I am trying to train the object classifier network using KITTI dataset. In the point cloud library, I found some code to create mesh and sample from it, which results increasing the number of points. However, the number of points is still not fixed. It just varies based on the structure of the object.

Omar-Tag commented 5 years ago

@scosar check my comment above .

U should create a script for preproccesing the dataset ,For more illustration: First of all in my approach i cropped the objects from the scene using the bounding boxes annotation that is provided by the dataset then:

1 - For objects with num of points less than my desired (which was 500 points ) ,i computed the distance matrix for the all points of object and then looped over each point in the matrix , searching for the the nearest point to it ( minmum distance ) then i compute an average point that lies at the mid distance between both points( original and its nearest) simply new point will be [(x1 + x2)/2 , (y1+y2)/2 ,( z1+z2)/2 ]
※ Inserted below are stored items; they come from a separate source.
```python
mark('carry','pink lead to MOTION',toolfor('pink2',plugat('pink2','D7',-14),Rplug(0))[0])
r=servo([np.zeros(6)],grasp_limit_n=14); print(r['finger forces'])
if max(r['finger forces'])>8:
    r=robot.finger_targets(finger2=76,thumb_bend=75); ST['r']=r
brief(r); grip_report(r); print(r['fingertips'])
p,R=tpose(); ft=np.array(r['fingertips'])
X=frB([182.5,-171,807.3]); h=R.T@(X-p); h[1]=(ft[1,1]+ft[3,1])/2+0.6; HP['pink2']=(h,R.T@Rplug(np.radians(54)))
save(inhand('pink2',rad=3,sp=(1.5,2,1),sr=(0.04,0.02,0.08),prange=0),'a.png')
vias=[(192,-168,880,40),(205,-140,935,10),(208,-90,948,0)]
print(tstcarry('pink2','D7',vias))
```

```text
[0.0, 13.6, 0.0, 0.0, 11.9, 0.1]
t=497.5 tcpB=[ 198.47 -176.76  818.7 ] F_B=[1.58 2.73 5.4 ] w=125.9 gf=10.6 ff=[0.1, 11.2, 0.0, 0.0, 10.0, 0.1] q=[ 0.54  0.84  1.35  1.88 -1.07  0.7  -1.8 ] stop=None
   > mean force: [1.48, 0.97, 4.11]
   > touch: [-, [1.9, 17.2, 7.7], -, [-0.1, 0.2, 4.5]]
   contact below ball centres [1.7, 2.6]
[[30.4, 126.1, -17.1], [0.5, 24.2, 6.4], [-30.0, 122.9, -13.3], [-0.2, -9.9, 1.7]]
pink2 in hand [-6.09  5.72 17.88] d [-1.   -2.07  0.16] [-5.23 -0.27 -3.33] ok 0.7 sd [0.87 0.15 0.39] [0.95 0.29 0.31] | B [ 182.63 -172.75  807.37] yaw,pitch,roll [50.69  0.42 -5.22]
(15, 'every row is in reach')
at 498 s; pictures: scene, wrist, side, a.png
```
2- for object with points greater than 500 , i looped over all the points and i remove 1 point every R points where R is the a ratio of num of points /desired num and keep doing this until i reach my desired number

ShiQiu0419 commented 5 years ago

I am not sure whether interpolation is a good way to do, maybe the linear relationship between the original points and the interpolated points would affect the performance.

One of the preproecessing is to extract a subsut pointcloud from the original one, that is to downsample the number of points to a suitable number. For example, you can use Farthest Point Sampling to extract a subset pointcloud with expected number of points. I guess that is how the author created ShapeNet Part Dataset HDF5 as the training set of Part Segmentation task in Pointnet, since original ShapeNet dataset has more than 17000 models with different numbers of points of each model, while the provided HDF5 dataset has only 16000 models with fixed 2048 points of each model. I suppose the models with less than 2048 points are removed.